Viaggiare verso destinazioni oltre il nostro pianeta Terra comporta viaggiare verso paesaggi ostili e probabilmente ambienti mortali. Gravità schiacciante, aria monotona, oscurità prolungata e temperature che farebbero bollire il vetro o congelerebbero l’anidride carbonica, eliminando la probabilità di visite umane. Il progetto esplora la possibilità di viaggiare nei mondi al di là dell’immaginario, visitando i mondi interni. I capillari indossabili stampati in 3D progettati per i pellegrini interplanetari sono infusi con microrganismi ingegnerizzati al livello sintetico per rendere l’ostile abitabile e il mortale vivo. I dispositivi indossabili sono progettati per interagire con un ambiente specifico caratteristico della loro destinazione e generare quantità sufficienti di biomassa, acqua, aria e luce necessarie per sostenere la vita: alcuni fotosintetizzano convertendo la luce del giorno in energia, altri bio-mineralizzano per rafforzare e aumentare l’osso umano e un po’ di fluorescenza per illuminare la strada nell’oscurità totale.

Biofilia

IL BENESSERE SOCIALE NELL’UTOPIA CONTEMPORANEA

Dall’alba dei tempi l’uomo ha utilizzato tutto ciò che l’ecosistema aveva da offrirgli per la propria evoluzione. Durante questo processo egli ha dimostrato il suo bisogno di costruire sempre più nuove soluzioni, sfruttando gli elementi della natura che lo circondavano, che rispondessero alla sua domanda iniziale di protezione fino al soddisfacimento di ogni suo tipo di bisogno.
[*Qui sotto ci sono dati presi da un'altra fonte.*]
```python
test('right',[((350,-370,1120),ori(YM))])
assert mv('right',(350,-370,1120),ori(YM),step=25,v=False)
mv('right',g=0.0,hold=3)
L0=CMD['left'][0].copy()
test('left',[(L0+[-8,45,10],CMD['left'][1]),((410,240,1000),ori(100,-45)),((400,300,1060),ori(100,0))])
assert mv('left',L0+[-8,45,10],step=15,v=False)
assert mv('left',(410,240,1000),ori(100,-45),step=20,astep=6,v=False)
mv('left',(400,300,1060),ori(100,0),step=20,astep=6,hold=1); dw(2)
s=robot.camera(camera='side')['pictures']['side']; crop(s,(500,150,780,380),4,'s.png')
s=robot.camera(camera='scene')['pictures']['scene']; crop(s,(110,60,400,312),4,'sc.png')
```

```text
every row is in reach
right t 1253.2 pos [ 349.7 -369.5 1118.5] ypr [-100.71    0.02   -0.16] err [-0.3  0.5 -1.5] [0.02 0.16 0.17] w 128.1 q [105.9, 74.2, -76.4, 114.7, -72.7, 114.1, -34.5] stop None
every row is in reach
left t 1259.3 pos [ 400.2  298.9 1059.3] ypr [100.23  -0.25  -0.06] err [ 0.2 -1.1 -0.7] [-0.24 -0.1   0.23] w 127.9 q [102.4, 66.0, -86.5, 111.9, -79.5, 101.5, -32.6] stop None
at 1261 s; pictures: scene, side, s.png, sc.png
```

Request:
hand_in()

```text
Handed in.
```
Mano a mano dunque, la natura è diventata sempre più bacino di risorse da sfruttare perdendo progressivamente la sua naturale funzione di rifugio e di complemento necessario della vita umana. Rivolgendo lo sguardo al passato si nota come in ogni periodo storico considerato di progresso, la natura avesse un ruolo esclusivamente utilitaristico piuttosto che di unica risorsa inderogabilmente legata al benessere e alla sopravvivenza dell’umanità. Questo progressivo allontanamento dal binomio uomo-natura della società moderna ha portato a sviluppare delle abitudini e dei cicli umani totalmente asincroni dalla natura e per tanto a danneggiarla quasi irreparabilmente. Considerando che un ritorno al rapporto uomo-natura primitivo sia utopico per le società odierne, è necessario considerare di tornare a trovare un equilibrio tra i due. Negli ultimi anni infatti, vistosi le gravi ripercussioni degli operati delle ere passate sull’intero pianeta e la sua salute, l’attenzione per l’aspetto green si sta sempre più assottigliando in ogni campo, grazie a numerose campagne e movimenti che hanno aumentato la consapevolezza della nostra società e risvegliato sempre più coscienze. In questo capitolo intendiamo illustrare, attraverso diverse declinazioni del termine con alcuni esempi, il concetto di biofilia, ovvero quella tendenza innata dell’uomo a concentrare il proprio interesse verso i processi vitali, creare connessioni con la natura e altre forme di vita (Biophilia, 1984, E.O.Wilson). In architettura, intesa come uno dei massimi rapporti di interazione tra l’uomo e l’ecosistema circostante, questa pulsione ha trovato diverse espressioni nel corso della storia e ad oggi la biofilia si esprime tramite il tentativo di eliminare il divario tra l’architettura che rispetta esigenze umane e ecosistemi.